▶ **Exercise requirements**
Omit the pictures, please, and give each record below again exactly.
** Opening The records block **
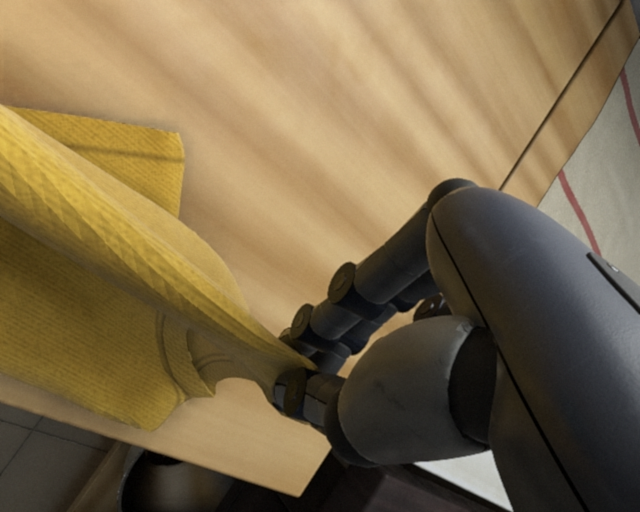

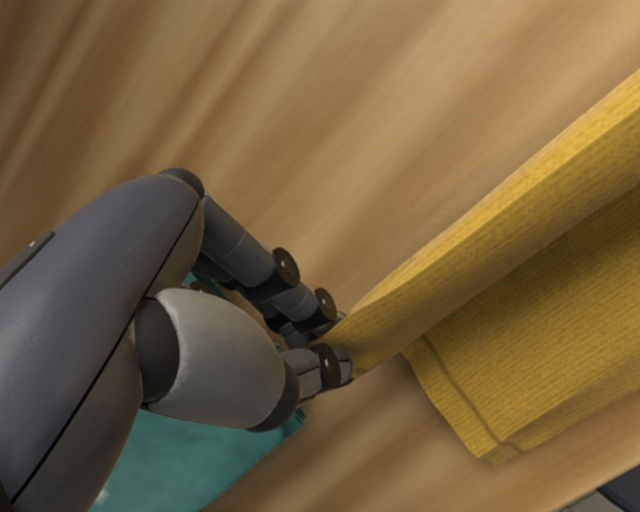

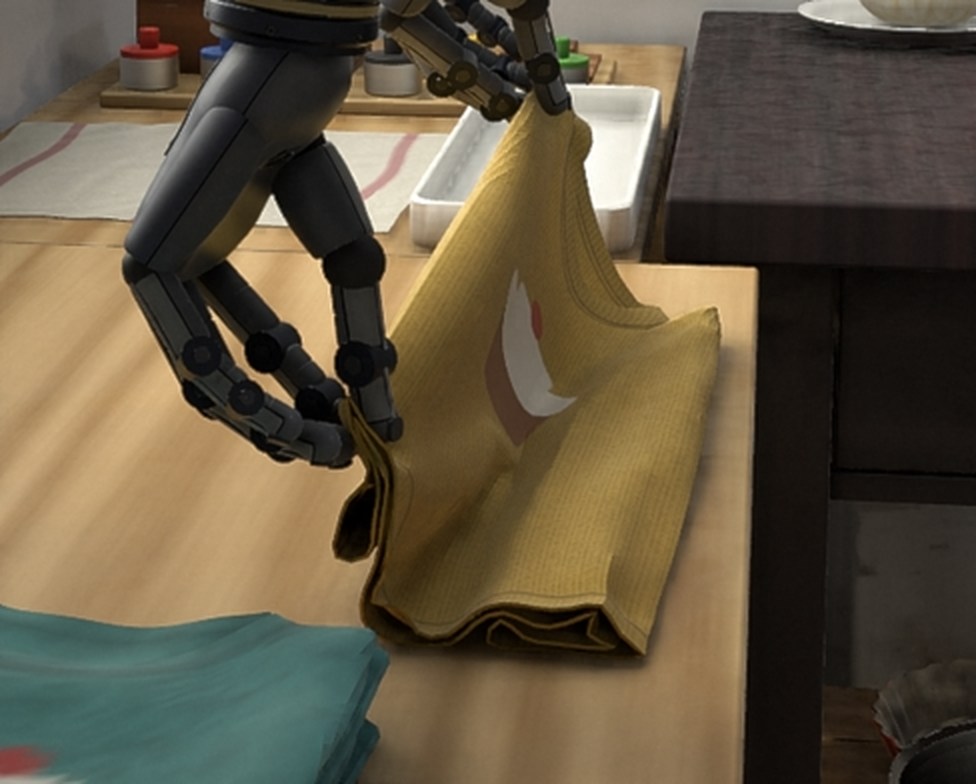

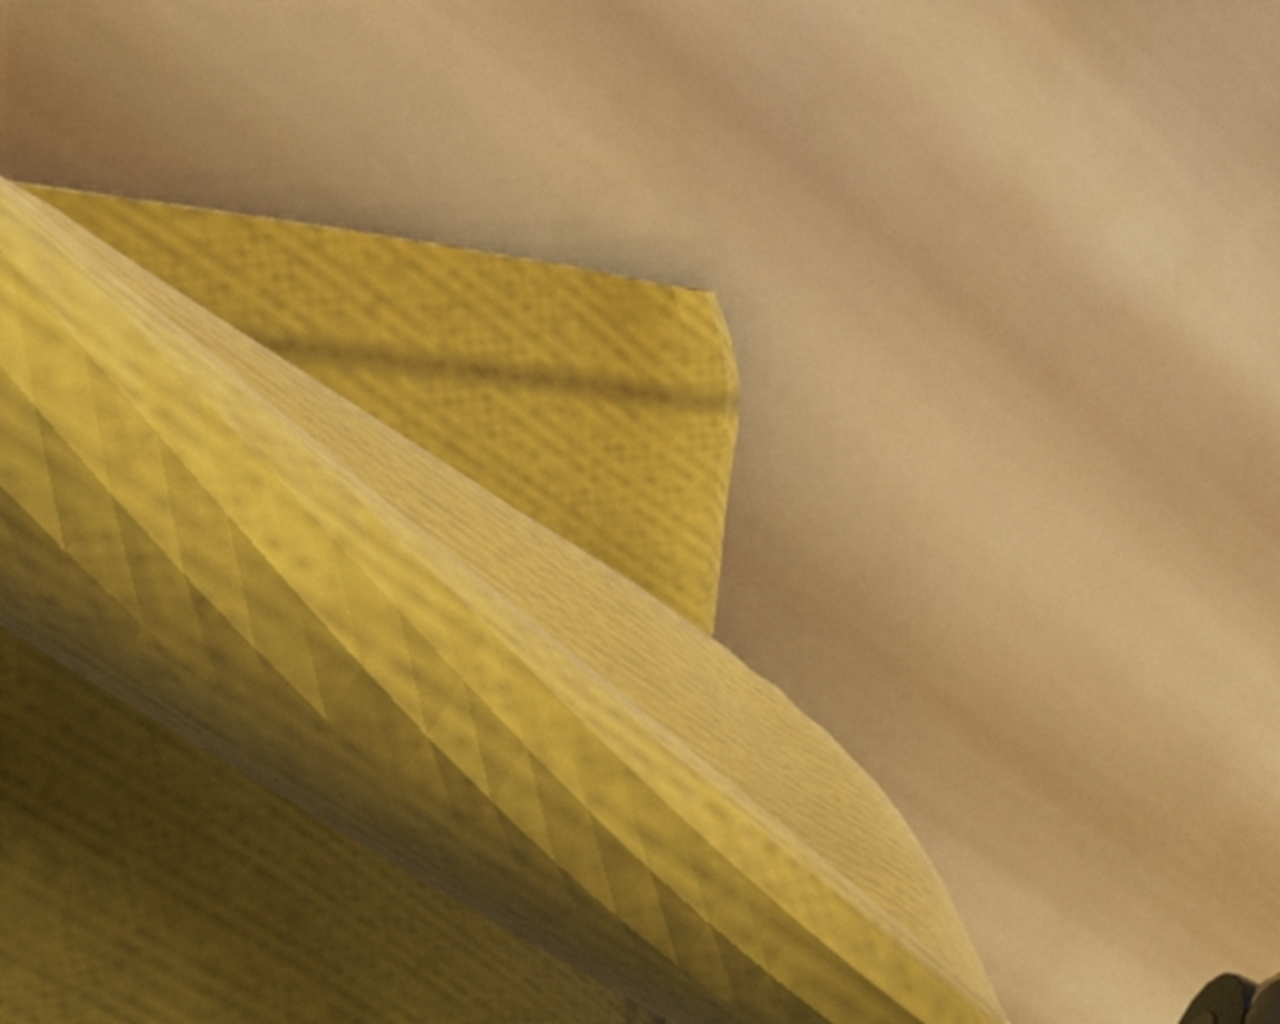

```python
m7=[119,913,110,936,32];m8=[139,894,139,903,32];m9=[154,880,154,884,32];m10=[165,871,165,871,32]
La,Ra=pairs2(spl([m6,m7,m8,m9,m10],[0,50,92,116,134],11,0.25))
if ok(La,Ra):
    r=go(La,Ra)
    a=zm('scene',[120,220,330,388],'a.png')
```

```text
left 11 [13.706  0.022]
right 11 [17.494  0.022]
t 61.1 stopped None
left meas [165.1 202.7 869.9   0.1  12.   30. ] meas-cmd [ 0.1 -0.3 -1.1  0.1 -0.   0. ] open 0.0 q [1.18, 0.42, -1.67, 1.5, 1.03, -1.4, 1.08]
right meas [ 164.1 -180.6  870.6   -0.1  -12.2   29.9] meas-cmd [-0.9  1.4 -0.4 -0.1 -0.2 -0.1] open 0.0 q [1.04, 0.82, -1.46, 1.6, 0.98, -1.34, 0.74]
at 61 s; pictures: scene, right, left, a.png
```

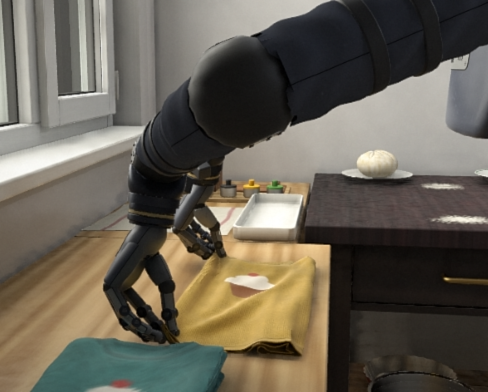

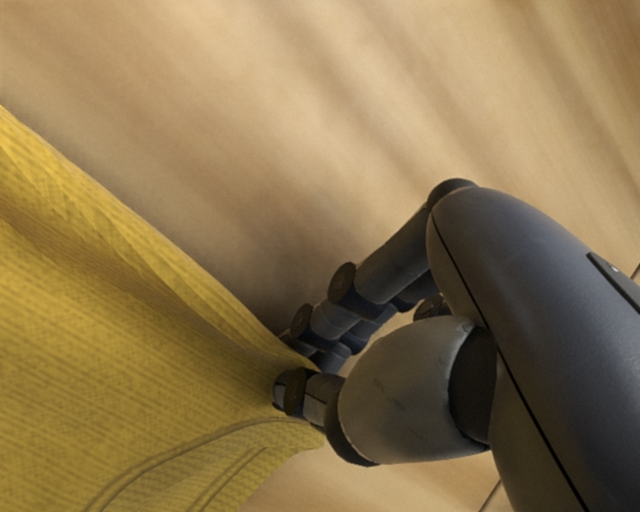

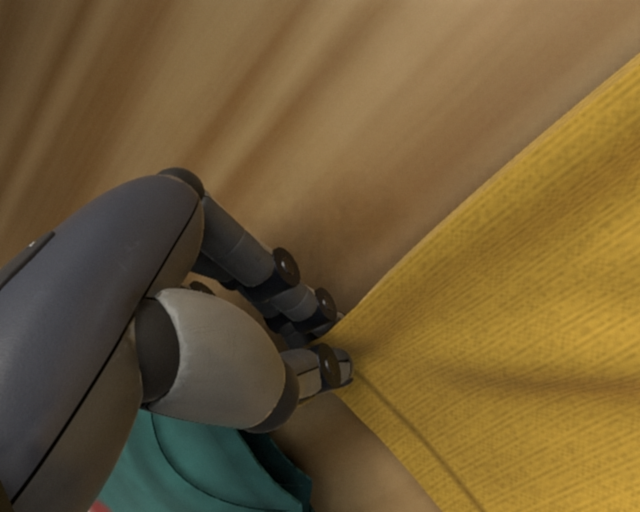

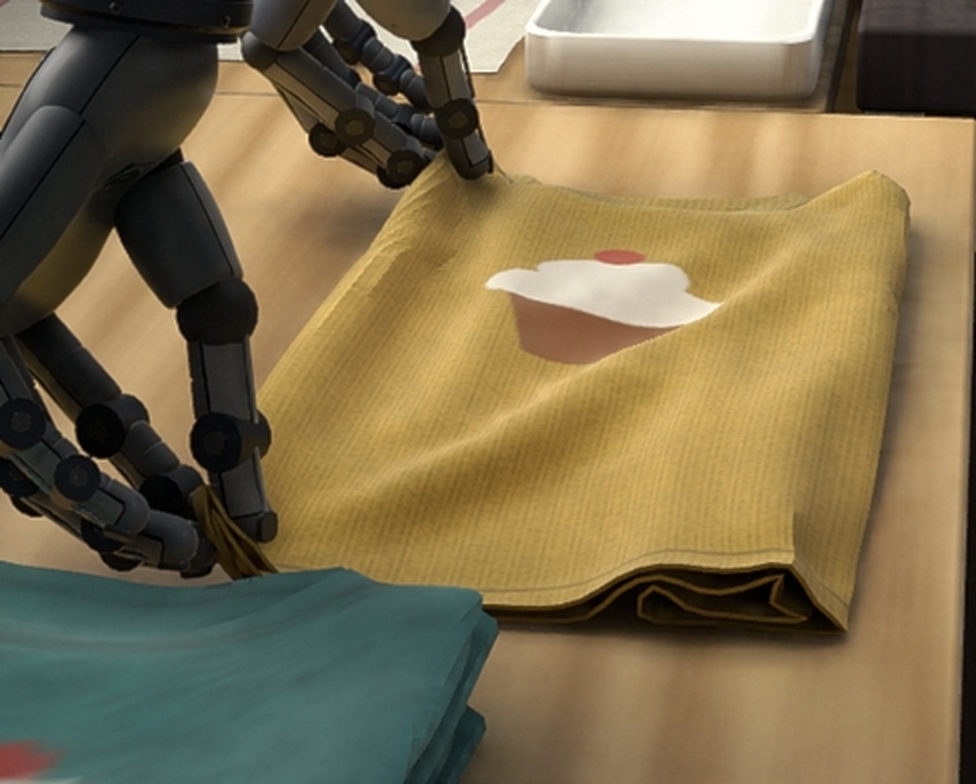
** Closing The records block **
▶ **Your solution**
```python
m7=[119,913,110,936,32];m8=[139,894,139,903,32];m9=[154,880,154,884,32];m10=[165,871,165,871,32]
La,Ra=pairs2(spl([m6,m7,m8,m9,m10],[0,50,92,116,134],11,0.25))
if ok(La,Ra):
    r=go(La,Ra)
    a=zm('scene',[120,220,330,388],'a.png')
```

```text
left 11 [13.706  0.022]
right 11 [17.494  0.022]
t 61.1 stopped None
left meas [165.1 202.7 869.9   0.1  12.   30. ] meas-cmd [ 0.1 -0.3 -1.1  0.1 -0.   0. ] open 0.0 q [1.18, 0.42, -1.67, 1.5, 1.03, -1.4, 1.08]
right meas [ 164.1 -180.6  870.6   -0.1  -12.2   29.9] meas-cmd [-0.9  1.4 -0.4 -0.1 -0.2 -0.1] open 0.0 q [1.04, 0.82, -1.46, 1.6, 0.98, -1.34, 0.74]
at 61 s; pictures: scene, right, left, a.png
```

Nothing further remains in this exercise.